At Broomfields, our students are given opportunities to explore their ideas by experimenting, inventing and creating their own varied works of art using a range of materials. The children learn how to recognise shape and form, make marks, draw, paint, sculpt and explore other art, craft and design techniques. 

“Art and Design is not just a subject to learn but an activity that you can practise: with your hands, your eyes, your whole personality.” 

[Quentin Blake, Children’s Laureate] 

Alongside this, children learn how art and design both reflect and shape our history, and contribute to the culture, creativity and wealth of our nation.  At Broomfields, we ensure that art is a vital part of your child's education and encourage the exploration of materials with the freedom to create. 

We actively encourage our children to develop artistic awareness and acquire skills, knowledge and understanding to express individual ideas. Teaching should ensure that ‘investigating and making’ includes ‘exploring and developing ideas’ and ‘evaluating and developing’ work. ‘Knowledge and understanding’ should inform this process.


At Broomfields Junior, we believe that teaching and learning in art is important because it stimulates creativity, imagination and inventiveness. The Purpose of art education is to give pupils the skills, concepts and knowledge necessary for them to express responses to ideas and experiences in a visual or tactile form. It fires their imagination and is a fundamental means of personal expression.  

Our Art curriculum provides children with opportunities to develop their skills using a range of media and materials. Children learn the skills of drawing, painting, printing, collage, textiles, 3D work and digital art and are given the opportunity to explore and evaluate different creative ideas. Children will be introduced to a range of works and develop knowledge of the styles and vocabulary used by famous artists. 
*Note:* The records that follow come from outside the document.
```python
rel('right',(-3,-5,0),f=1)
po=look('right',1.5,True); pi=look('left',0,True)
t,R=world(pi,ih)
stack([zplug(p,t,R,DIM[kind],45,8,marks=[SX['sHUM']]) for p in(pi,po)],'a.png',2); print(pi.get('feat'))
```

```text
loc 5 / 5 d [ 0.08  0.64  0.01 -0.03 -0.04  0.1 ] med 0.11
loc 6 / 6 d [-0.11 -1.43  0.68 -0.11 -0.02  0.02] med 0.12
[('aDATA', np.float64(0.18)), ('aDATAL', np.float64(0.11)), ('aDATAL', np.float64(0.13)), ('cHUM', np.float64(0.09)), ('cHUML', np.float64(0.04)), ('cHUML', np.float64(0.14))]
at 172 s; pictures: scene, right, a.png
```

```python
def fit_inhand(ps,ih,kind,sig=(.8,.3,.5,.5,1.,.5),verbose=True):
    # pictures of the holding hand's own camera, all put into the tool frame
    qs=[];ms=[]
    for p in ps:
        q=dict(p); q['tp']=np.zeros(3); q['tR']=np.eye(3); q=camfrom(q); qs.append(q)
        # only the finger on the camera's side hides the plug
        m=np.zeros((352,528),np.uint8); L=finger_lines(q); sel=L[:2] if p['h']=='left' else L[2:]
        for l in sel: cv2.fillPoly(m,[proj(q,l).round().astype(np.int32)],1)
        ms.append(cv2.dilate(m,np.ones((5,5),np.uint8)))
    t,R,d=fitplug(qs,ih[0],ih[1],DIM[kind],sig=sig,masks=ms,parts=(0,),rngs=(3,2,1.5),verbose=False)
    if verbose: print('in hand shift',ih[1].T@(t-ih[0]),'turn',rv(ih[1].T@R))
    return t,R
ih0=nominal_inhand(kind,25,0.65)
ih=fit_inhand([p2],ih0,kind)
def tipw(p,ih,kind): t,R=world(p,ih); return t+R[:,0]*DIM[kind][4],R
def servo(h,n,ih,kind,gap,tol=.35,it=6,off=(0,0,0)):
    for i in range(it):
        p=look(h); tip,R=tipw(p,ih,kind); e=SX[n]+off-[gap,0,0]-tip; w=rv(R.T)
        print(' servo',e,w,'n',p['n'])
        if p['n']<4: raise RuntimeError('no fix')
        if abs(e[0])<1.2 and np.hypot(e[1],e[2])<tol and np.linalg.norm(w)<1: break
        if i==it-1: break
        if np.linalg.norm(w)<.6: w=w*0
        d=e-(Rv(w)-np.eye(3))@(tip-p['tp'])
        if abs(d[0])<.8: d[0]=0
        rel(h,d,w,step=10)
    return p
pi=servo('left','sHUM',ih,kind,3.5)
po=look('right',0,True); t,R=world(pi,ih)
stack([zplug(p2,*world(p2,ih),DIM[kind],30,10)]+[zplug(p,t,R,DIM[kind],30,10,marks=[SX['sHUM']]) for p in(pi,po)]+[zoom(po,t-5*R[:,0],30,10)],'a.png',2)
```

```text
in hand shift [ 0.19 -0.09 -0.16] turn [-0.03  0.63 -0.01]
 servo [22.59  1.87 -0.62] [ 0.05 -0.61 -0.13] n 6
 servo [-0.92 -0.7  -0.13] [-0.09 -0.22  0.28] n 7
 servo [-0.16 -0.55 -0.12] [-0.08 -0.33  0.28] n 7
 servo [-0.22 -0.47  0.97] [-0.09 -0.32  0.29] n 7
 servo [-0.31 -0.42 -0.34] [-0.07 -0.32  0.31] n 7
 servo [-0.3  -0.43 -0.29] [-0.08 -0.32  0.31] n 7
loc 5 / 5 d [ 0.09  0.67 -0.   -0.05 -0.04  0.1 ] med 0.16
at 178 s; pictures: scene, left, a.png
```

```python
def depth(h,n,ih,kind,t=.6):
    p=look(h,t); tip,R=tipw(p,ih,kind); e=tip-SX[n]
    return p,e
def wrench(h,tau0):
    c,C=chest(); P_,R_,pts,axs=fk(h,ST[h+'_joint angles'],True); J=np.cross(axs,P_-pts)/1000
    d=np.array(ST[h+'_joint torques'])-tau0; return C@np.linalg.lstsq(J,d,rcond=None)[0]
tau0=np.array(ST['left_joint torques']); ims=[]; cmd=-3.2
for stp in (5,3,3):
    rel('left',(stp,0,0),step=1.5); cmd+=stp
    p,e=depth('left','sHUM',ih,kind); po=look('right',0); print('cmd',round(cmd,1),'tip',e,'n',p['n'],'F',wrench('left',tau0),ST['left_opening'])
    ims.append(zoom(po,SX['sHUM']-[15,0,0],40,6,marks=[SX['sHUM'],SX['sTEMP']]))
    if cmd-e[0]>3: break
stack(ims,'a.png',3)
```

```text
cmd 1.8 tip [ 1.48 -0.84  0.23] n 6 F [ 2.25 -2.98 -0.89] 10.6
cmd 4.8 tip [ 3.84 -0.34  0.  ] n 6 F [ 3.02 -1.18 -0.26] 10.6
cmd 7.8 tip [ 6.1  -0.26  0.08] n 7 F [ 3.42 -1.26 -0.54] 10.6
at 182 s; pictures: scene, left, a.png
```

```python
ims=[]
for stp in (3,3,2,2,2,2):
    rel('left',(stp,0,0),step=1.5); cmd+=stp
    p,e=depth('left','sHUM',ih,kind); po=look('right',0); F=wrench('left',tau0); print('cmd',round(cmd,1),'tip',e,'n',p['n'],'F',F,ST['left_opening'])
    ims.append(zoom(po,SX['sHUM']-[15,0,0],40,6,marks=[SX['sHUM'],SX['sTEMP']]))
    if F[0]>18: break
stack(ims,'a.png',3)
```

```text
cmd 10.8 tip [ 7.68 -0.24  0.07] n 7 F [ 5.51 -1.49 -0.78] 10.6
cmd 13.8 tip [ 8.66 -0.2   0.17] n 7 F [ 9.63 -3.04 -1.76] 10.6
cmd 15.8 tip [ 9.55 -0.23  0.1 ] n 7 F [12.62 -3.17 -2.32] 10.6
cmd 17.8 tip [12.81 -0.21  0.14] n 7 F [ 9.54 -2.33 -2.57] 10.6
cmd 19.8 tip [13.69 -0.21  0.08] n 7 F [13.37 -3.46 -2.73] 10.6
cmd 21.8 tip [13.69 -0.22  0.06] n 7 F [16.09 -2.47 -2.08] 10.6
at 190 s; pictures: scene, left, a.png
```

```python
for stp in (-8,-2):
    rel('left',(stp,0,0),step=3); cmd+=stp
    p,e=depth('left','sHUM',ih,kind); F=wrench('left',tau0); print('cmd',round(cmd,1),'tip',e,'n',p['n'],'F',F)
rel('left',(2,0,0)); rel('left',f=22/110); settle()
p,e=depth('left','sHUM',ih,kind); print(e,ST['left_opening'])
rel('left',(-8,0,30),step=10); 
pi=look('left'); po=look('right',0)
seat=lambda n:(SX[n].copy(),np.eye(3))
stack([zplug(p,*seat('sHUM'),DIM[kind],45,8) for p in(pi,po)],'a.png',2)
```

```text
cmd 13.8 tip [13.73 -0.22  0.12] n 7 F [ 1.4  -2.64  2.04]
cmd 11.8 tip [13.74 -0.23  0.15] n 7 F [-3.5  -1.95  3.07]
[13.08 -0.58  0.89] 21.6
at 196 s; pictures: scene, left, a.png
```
It enables children to communicate what they see, feel and think through the use of colour, texture, form, pattern and different materials and processes. Children become involved in shaping their environments through art and design activities. Through this the children learn to make informed judgements and aesthetic and practical decisions. Children explore ideas and meanings through the work of artists and designers. Art is not taught in isolation, although it retains its creative base and its skills and techniques.  

Wherever appropriate it is linked to other areas of the curriculum, gives children the opportunities to develop specific art skills, and reinforces skills already established. Many areas of art link with mathematical ideas of shape and space; for example, when printing repeating patterns and designs and thinking about 3D shapes to support structures.  

As a school, we celebrate and recognise the work children create and annually enter the Warrington PAN exhibition or create an inhouse exhibition for parents and members of the community, where the children’s work is creatively show cased.  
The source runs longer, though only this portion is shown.